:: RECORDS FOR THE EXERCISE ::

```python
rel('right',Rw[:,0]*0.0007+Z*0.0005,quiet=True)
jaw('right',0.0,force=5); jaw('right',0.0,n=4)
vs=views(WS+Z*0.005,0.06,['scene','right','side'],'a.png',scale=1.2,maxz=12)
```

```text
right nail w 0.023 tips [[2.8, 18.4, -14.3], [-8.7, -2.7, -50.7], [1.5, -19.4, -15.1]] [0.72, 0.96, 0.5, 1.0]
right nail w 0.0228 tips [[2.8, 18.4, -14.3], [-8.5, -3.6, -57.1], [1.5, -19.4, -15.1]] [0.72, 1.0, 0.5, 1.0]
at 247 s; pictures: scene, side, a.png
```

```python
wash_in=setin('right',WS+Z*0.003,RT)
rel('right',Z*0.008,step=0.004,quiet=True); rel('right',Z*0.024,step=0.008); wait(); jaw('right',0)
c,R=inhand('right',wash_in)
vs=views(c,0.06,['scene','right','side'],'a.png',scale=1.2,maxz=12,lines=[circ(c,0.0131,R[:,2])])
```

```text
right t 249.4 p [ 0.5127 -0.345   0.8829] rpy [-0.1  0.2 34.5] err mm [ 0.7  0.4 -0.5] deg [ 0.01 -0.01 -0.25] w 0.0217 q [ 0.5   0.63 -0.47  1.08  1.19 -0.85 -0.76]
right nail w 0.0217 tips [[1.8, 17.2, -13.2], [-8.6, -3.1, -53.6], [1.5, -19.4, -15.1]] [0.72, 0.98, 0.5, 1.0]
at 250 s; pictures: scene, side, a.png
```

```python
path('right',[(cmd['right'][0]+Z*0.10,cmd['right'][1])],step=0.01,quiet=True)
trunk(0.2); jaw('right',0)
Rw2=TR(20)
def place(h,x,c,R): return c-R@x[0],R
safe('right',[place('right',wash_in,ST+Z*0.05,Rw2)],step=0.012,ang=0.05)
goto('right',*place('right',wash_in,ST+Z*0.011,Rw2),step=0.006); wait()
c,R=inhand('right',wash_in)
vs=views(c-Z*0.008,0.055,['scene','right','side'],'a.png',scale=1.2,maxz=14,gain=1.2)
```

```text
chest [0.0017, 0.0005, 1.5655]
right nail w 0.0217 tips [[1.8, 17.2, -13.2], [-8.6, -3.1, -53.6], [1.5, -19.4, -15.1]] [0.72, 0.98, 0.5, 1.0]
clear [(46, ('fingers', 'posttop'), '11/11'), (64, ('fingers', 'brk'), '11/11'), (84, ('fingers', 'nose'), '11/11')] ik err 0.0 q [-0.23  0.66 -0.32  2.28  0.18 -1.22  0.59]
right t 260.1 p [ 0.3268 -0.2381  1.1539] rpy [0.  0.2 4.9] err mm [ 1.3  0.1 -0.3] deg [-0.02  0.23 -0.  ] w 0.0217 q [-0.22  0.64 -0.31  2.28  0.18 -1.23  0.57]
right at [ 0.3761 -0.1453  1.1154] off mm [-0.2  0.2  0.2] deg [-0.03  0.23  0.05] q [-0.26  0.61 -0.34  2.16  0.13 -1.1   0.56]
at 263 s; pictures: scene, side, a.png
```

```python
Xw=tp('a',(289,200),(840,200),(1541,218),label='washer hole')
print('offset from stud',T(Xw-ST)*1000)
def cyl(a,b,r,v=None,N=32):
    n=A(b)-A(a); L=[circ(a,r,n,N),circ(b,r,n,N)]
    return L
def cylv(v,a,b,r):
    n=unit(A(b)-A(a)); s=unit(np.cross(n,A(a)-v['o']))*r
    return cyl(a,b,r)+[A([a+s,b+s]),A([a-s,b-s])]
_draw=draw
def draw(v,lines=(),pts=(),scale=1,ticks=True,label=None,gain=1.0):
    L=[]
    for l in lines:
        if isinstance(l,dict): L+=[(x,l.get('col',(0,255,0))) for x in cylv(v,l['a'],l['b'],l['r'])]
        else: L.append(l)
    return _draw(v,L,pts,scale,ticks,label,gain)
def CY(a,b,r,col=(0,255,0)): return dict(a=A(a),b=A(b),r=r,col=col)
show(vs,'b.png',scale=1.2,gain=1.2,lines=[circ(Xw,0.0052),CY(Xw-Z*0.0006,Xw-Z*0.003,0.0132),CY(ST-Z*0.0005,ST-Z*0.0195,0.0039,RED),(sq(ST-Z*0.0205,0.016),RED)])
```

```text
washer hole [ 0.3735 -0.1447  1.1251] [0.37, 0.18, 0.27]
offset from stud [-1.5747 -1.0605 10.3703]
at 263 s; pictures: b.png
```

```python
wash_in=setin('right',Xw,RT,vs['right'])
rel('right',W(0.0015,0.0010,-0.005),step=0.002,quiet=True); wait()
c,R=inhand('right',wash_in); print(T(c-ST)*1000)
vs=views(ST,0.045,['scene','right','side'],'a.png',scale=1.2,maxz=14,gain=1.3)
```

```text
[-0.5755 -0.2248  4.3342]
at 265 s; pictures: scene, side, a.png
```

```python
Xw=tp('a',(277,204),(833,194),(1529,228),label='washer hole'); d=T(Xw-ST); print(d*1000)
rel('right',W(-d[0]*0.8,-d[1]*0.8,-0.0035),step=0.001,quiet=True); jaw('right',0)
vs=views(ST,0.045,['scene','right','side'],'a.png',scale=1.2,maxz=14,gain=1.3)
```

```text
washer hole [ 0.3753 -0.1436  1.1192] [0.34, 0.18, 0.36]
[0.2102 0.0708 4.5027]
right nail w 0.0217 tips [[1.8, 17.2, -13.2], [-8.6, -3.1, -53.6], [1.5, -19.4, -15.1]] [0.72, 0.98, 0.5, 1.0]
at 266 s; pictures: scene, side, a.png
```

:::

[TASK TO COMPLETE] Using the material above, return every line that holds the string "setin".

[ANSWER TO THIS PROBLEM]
wash_in=setin('right',WS+Z*0.003,RT)
wash_in=setin('right',Xw,RT,vs['right'])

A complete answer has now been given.